How it’s Made
Explore how historic and cultural foods are made with your own hands! These 11 sites offer visitors the chance to see how foods are made and prepared, from growing ingredients, milking cows, foraging for ingredients, and hunting techniques.
Places
L’Anse aux Meadows National Historic Site
Saint Lunaire-Griquet, Newfoundland and Labrador
The only known viking settlement in North America gives visitors the chance to live like a viking. Explore how soup was make from grown ad foraged vegetables, visit the sod houses, and see how flatbread was baked.

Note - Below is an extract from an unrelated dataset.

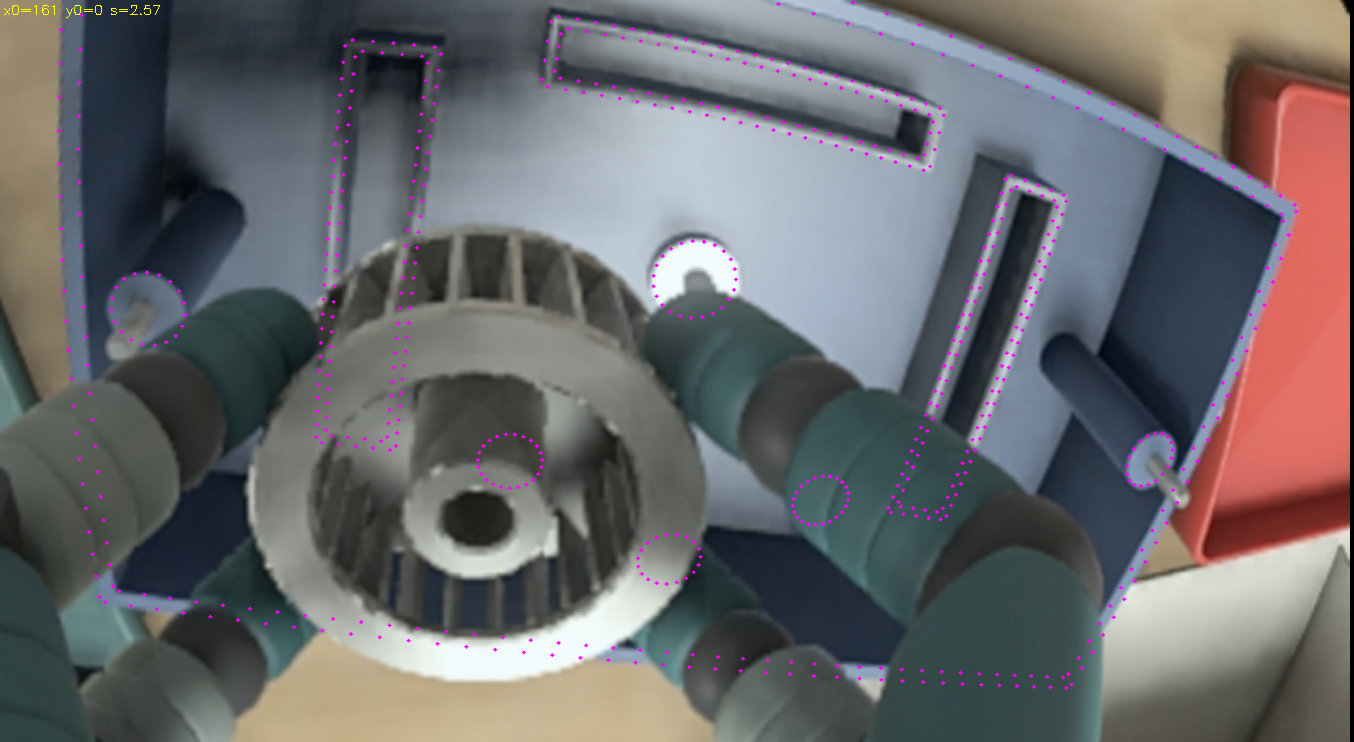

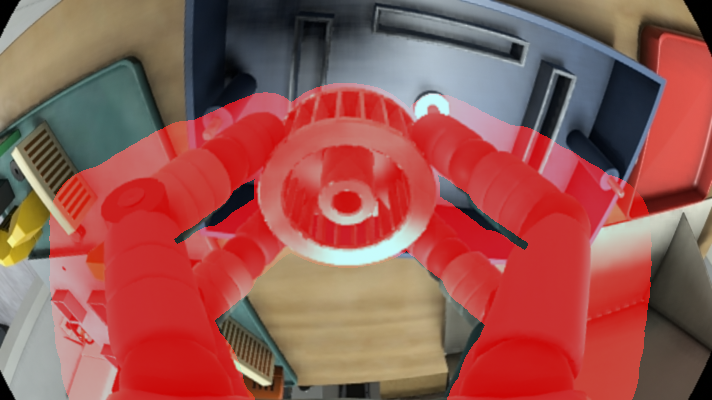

Roma at Three Rivers National Historic Site
Montague, Prince Edward Island
Once a 1730s trading post, visitors to Roma at Three Rivers can learn how to bake bread in an outdoor oven.
Upper Canada Village
Morrisburg, Ontario
Be transported back into the 1860s and explore all aspects of food preparation, including farming and gardening, milking a cow, churning butter, baking, and cooking.
Heritage Park Historical Village
Calgary, Alberta
Learn about the Canadian West in an 1860s Fur Trading Fort and First Nations Encampment, an 1880s pre-railway settlement, and a 1910s Prairie Railway town. Plus, learn to churn butter, and visit farms and homes with cooking activities.
Dundurn Castle National Historic Site
Hamilton, Ontario
Learn about daily life in the 1850s in this historic neoclassical mansion. Plus, explore cooking and gardening programs to learn how food was prepared for the McNab family.
Old Stone Mill National Historic Site
Delta, Ontario
Built in 1810, this is one of the earliest surviving grist mills of Upper Canada. In summer months, heritage wheat is ground into flour using these 200 year old millstones.
Muséoparc Vanier
Ottawa, Ontario
This francophone museum features a fully-functional urban sugar shack where visitors can learn about maple syrup production.
The Chocolate Museum
Saint Stephen, New Brunswick
Hand-dippers at the Chocolate Museum still craft chocolate the same way they have for 100 years.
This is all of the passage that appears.